Chinese e-commerce marketplace Club Factory is flouting India’s price control for masks and hand sanitizers, trying to profit from flash sales of over-priced essential products on its platform during the times of a global pandemic.
Entrackr has found that a single disposable mask is being sold for Rs 104 – six times the government-regulated price. Similarly, a 60 ml bottle of hand sanitizer is being sold for Rs 178 against the government cap of Rs 30.
The rising number of coronavirus cases in India has sent customers scrambling to pharmacies and online platforms in hunt for masks and sanitizers. There is currently more demand than supply with users searching for these products on online platforms including Amazon, Flipkart, Snapdeal, 1Mg, and Netmeds.
Keeping in mind the essential nature of these two products, the Department of Consumer Affairs had announced a price cap for disposable masks and sanitizers.

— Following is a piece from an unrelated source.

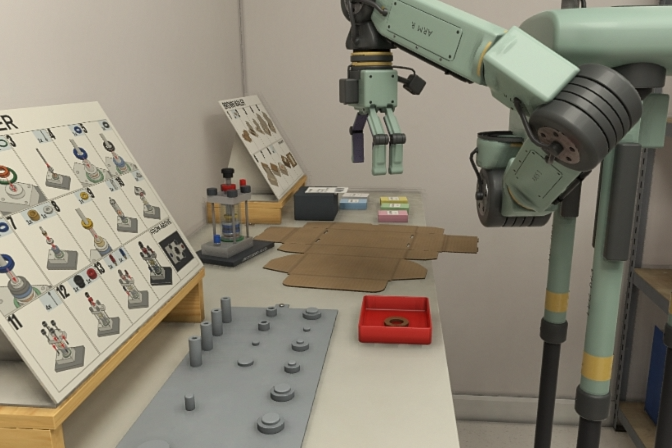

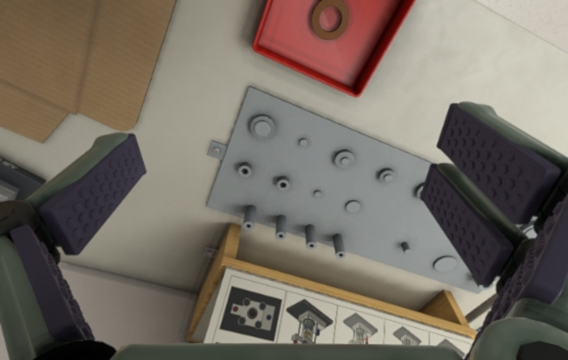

According to its orders dated March 21 and 24, the ministry mandated that the price of a mask cannot exceed Rs 8 for a 2-ply mask, Rs 10 for a 3-ply mask and Rs 16 for a 3-ply mask with a layer of melt-blown non-woven fabric. In the same order, the price limit for sanitizers was also capped at Rs 100 per 200ml. These price caps will remain in force till June 30.
However, despite the government’s clear guidelines, Club Factory is openly violating the price control order.

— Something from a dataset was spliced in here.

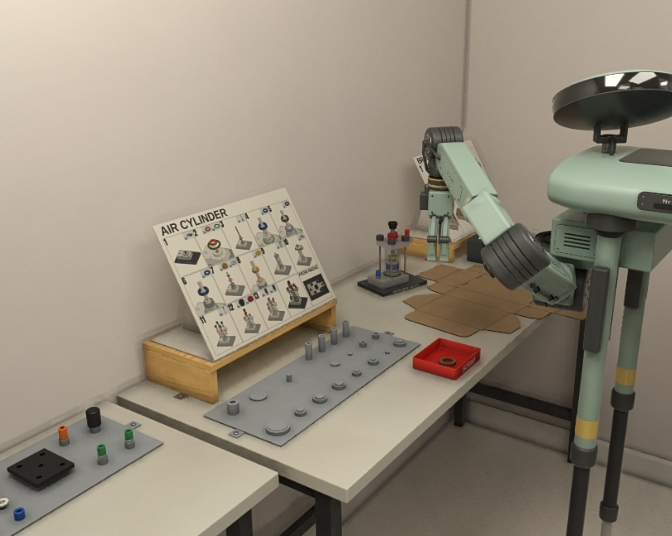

Before the cap was announced, prices had reached almost Rs 40 for a simple disposable mask and a 50 ml bottle of sanitizer was being sold in excess of Rs 200 as stocks emptied from offline and online shelves. The government cracked the whip, raided some large distributors and mandated online platforms to follow the price control strictly.
Given that cities like Delhi, Mumbai and the state of Uttar Pradesh have made wearing of masks compulsory in public, Entrackr reviewed multiple platforms on April 9 to see if price control was being followed.
Checking multiple listings for disposable masks on Amazon, Flipkart, Snapdeal, 1Mg and Netmeds, we found that masks were being sold for between Rs 8-16 per piece and in compliance with the order.
However, Club Factory was found to be in a violation by selling plain disposable masks for as high as Rs 104 per piece. A simple search for masks for coronavirus showed up the following listings on Club Factory’s app: Rs 159 for 4 or Rs 39.75 per mask, Rs 221 for 8 or Rs 27.6 per mask, Rs 279 for 10 or Rs 27.9 per mask. The over-charging ranged from 18% to a whopping 550%.
We also checked the price breakup and found that the listed price was only for the masks since shipping is free as the company is allowing only online payment for these orders (last pic above). And going by Club Factory’s captions on the products, it has sold thousands of such masks.
A similar story repeated on its app when searched for sanitizers. A small 60 ml bottle that should be priced at Rs 30 is listed for Rs 178. A 500 ml bottle that can be sold for a maximum price of Rs 250 was priced at Rs 699.
Again, we cross-checked the price breakup and found that the listed price was only for the product as shipping was free.
What’s worse is that Club Factory is actively promoting the exorbitantly-priced products through flash sales — (flash sale visible on two sanitizer posts: the ones with prices marked as Rs 178 and 495).
Globally, too, e-commerce platforms such as Amazon and Ebay have had strict restrictions on vendors not jacking up the price of sanitizers. In fact, when an Amazon merchant in the US hoarded 17,700 bottles of sanitizers to profit off of its sale, his product listings were taken down the next day.
Not the first time
The sale of such basic medical essentials is apparently a part of ‘Project Ginger’ that Club Factory launched in March.
According to an ET report, Club Factory had pitched this to sellers on its platform as an opportunity to make financial gains during the lockdown and touted this as a chance for continuous cash flow without a warehouse.
The report also revealed that Club Factory in its communication to sellers had said it would also facilitate the purchase, custom clearance, warehousing and shipment to consumers.
Entrackr has reached out to the government’s Department of Consumer Affairs and to Club Factory for comment. While our detailed queries remained unanswered by Club Factory, it’s founder Vincent Lou, via WeChat, said that we as a marketplace don’t have the technology to control the price. Sellers set their own price.
We will update this story as we hear from the government.
Club Factory is no stranger to controversy in India. In November 2019, Entrackr had uncovered a wide range of fakes being sold on its platform, including copies of well-known global brands like Chanel, Louis Vuitton, Gucci, Ray-Ban and Nike. Counterfeits of leading Indian brands like Titan and Indulekha Hair Oil from Hindustan Unilever were also being sold.
Over the past 18-24 months, Club Factory and its senior local officials have been named in several FIRs for selling counterfeit products on its platform.
In 2019, the government banned the practice of e-commerce imports being dumped into the country by under-invoicing them or labelling them as gifts. The crackdown had impacted Club Factory’s business in a big way, with its heavy emphasis on importing products from China.